Maybe we’re not the prodigal son or the lost sheep. Maybe we’re the older brother or one of the 99 other sheep. Did you ever wonder how the 99 sheep felt about being left behind while the shepherd went after the lost sheep? What are we, chopped liver? Hello — we’re the sheep that didn’t get lost! Pay some attention to us!

Jesus doesn’t tell us how the sheep felt, but he does tell how the older son felt about the welcome his little brother received. He was angry and resentful, like the Pharisees who objected to Jesus eating with sinners, with lost sheep. I think sometimes Pope Francis’ focus on reaching out to lost sheep has a similar effect on some of the flock.

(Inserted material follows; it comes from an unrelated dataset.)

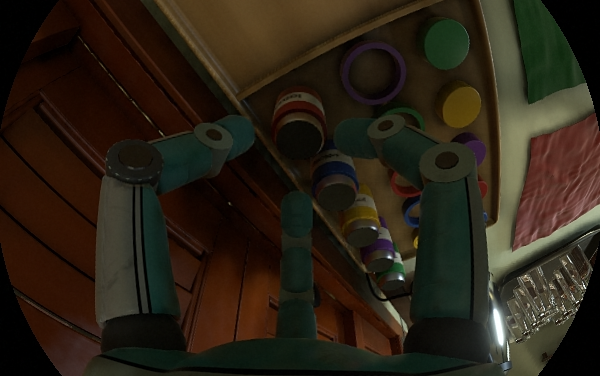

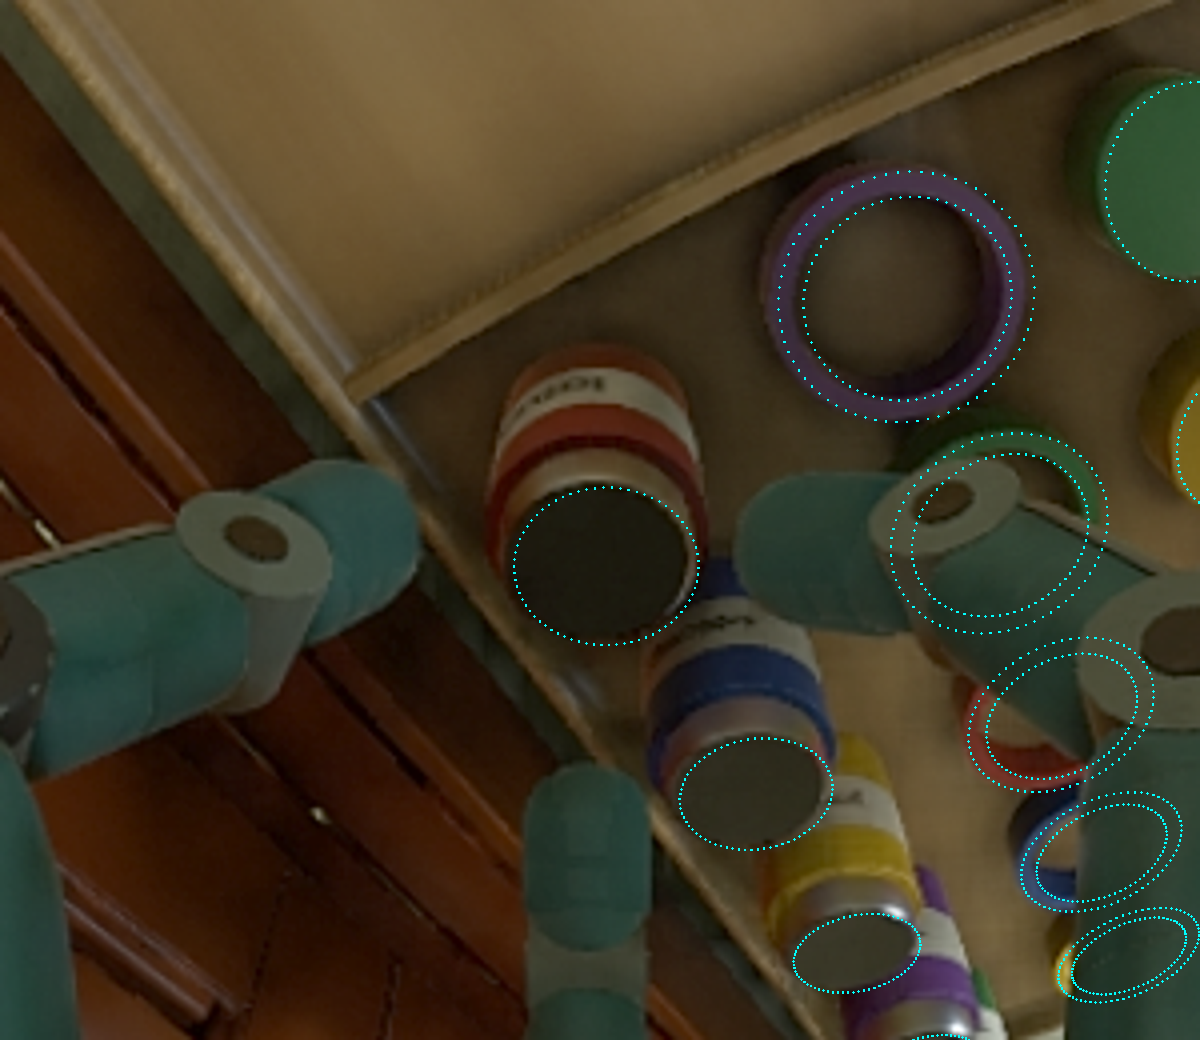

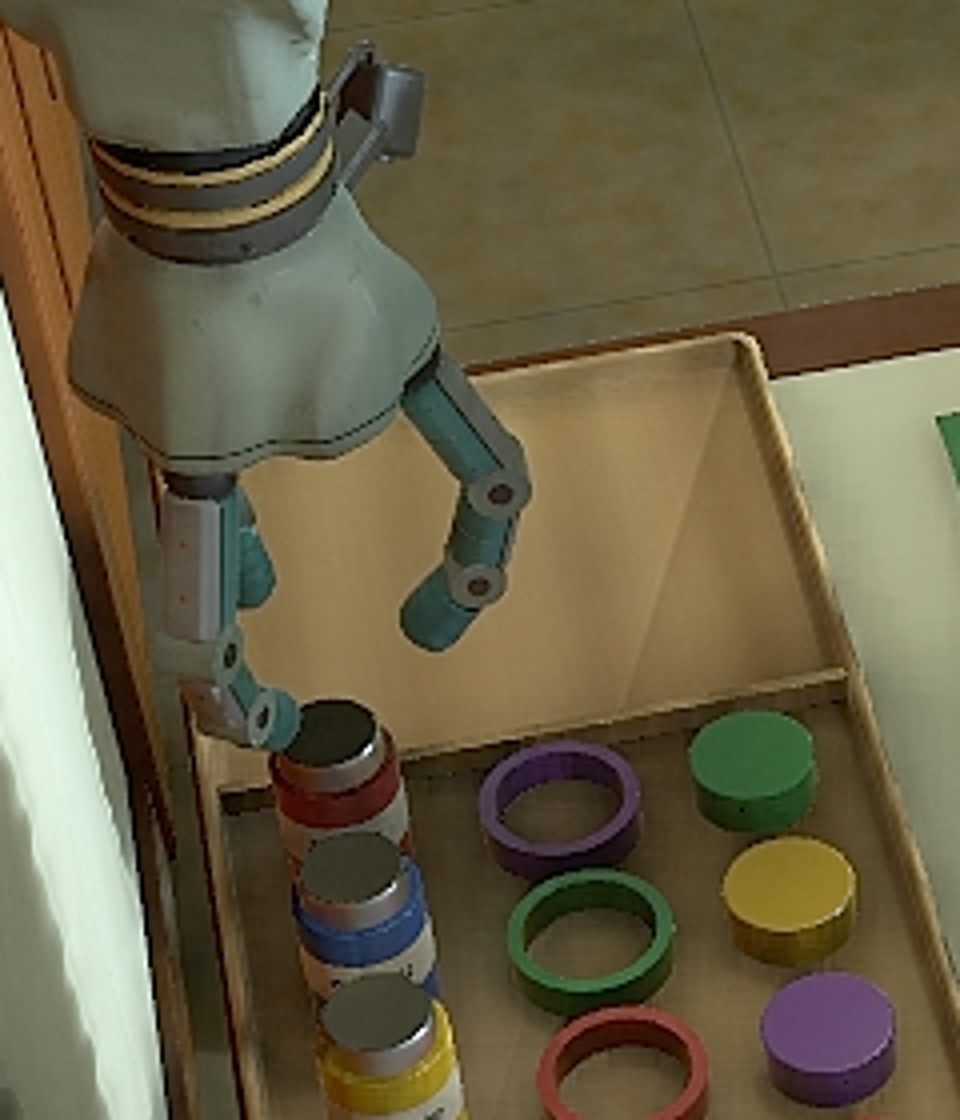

In any case, whether we’re the prodigal son or the other son, there are going to be areas in our lives where we need to come to our senses. Whatever our issue is, God is more eager to forgive us than we are to repent and be forgiven. Even if we’ve gone back to the pig trough again and again. The shepherd never says “Well, I went after that sheep before, but now it’s on its own.”

In whatever ways we need to come to our senses, there’s a celebration in heaven waiting, right now, for you and for me.